Au programme de ce mois de février, De sel et fumée, d'Agathe Saint-Maur, La vengeance m'appartient, de Marie NDiaye et Les fugitives. Partir ou mourir en Arabie saoudite, d'Hélène Coutard.
De sel et de fumée, d'Agathe Saint-Maur
Il y a celles et ceux qui vivent d’amour et d’eau fraîche, et celles et ceux qui vivent « de sel et de fumée ». Question d’énergie. Une caractéristique qui ne manque ni à ce premier roman, ni à ses deux protagonistes majeurs : Samuel et Lucas. Nous sommes ici en 2013, la loi Taubira se heurte à La Manif pour tous, pour qui la communauté gay est une cible. Lucas s’y heurte souvent, qui milite à Action antifasciste Paris-banlieue (groupe médiatisé lors de l’affaire Clément Méric). Samuel, lui, est d’une gauche qui vote mais ne s’engage pas. Les deux étudient à Sciences Po. Ils vont se rencontrer, se désirer, s’aimer. Mais quelque chose s’est passé, et Lucas est mort.

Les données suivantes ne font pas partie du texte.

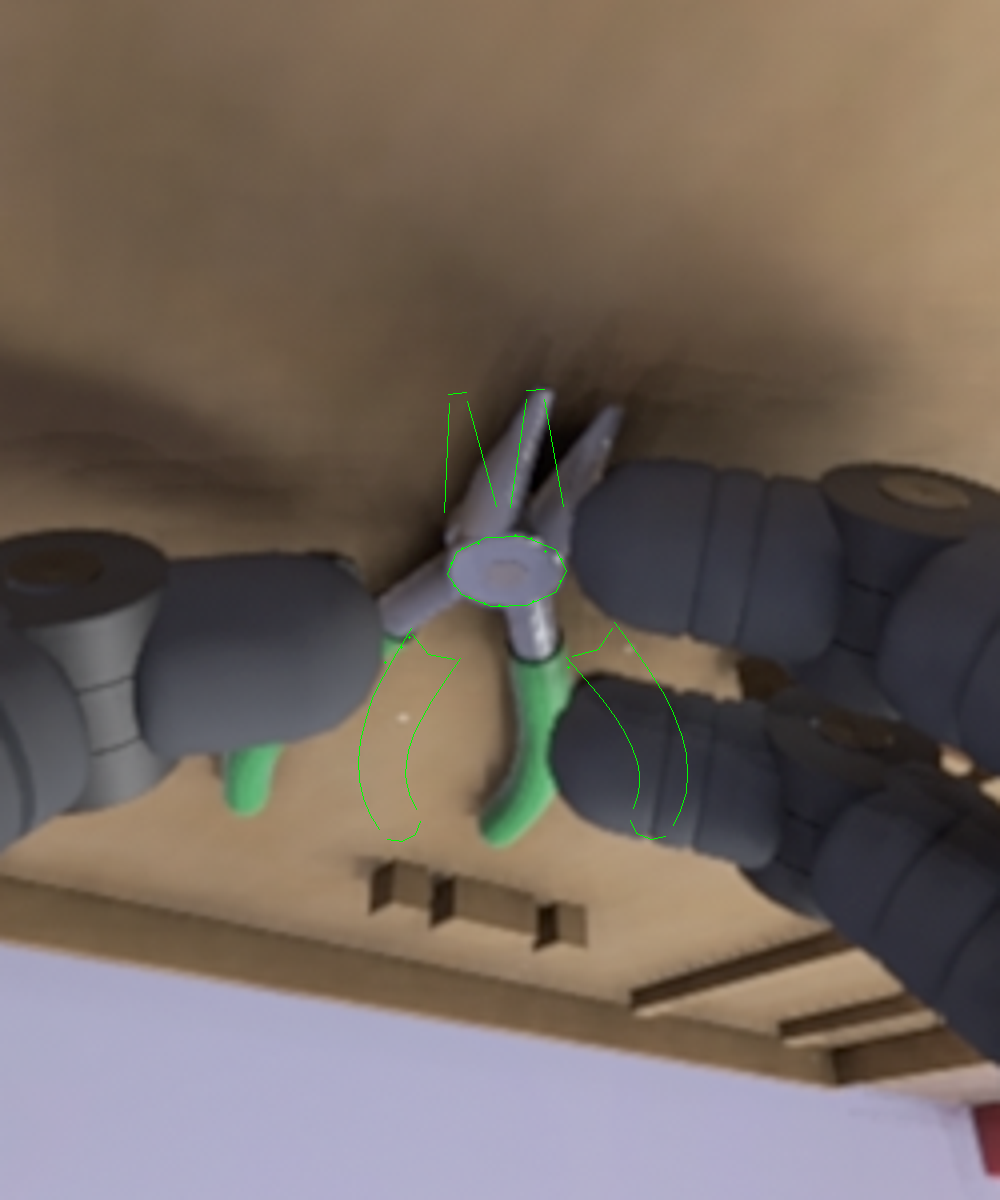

Subtil, le récit alterne, entre des chapitres au passé – récent –, où le survivant se souvient (les discussions, les engueulades), et des chapitres sur le deuil toujours impossible. Il est question d’engagement, mais aussi de deux femmes que chacun des garçons aimait aussi. Avant. Aussi rageur qu’émouvant, ce premier roman rappelle ceux de Cyril Collard, il y a trente ans. Pourtant, Agathe Saint-Maur (pseudo) n’en a que 26. Et signe là un grand roman d’amour. H.A.
La vengeance m'appartient, de Marie NDiaye
Dans nombre de ses onze romans, la lauréate du Goncourt 2009 a mis en scène des protagonistes qui croisaient des fantômes de leur passé. Comme eux, l’héroïne de ce nouveau livre, Me Susane, se demande pourquoi elle croit reconnaître ce Gilles Principaux, qui, dès la première page, vient lui demander de défendre son épouse, laquelle vient de commettre… un triple infanticide. Et pourquoi il l’a choisie, elle, avocate peu expérimentée, célibataire qui s’occupe parfois de la fille de son ex-boyfriend ? Là où beaucoup auraient troussé une histoire qui révèle la clé de l’affaire, Marie NDiaye fait l’inverse : elle zoome sur les rapports sans cesse asymétriques entre les personnages. Pour mieux nous montrer l’horrible de cette histoire – qu’il vous appartiendra de voir –, par une écriture aussi belle que précise et incisive. H.A.
Les fugitives. Partir ou mourir en Arabie saoudite, d'Hélène Coutard .
Il y a Julia, qui a couru jusqu’au poste de police de Roissy le jour de son voyage de noces pour échapper à son mari de quarante ans son aîné. Il y a Sara et Munira, deux sœurs qui ont embarqué dans un avion vers Tbilissi avant de regagner la France, au péril de leur vie. Il y a Selma et Reda, un couple d’amoureux trop libéraux pour s’aimer librement qui décident de s’exfiltrer vers le Canada. Il y a Robin, jeune lesbienne, qui vit dans la rue en Grande-Bretagne, mais préférerait mourir que de regagner son pays. Hélène Coutard, journaliste à Society a rencontré ces femmes saoudiennes qui, pour échapper aux mariages forcés, à l’interdiction de conduire ou à l’impossibilité de marcher dans la rue sans un tuteur, n’ont d’autre choix que de tout quitter du jour au lendemain. Une enquête passionnante, très humaine, et qui se lit comme un roman. S.G.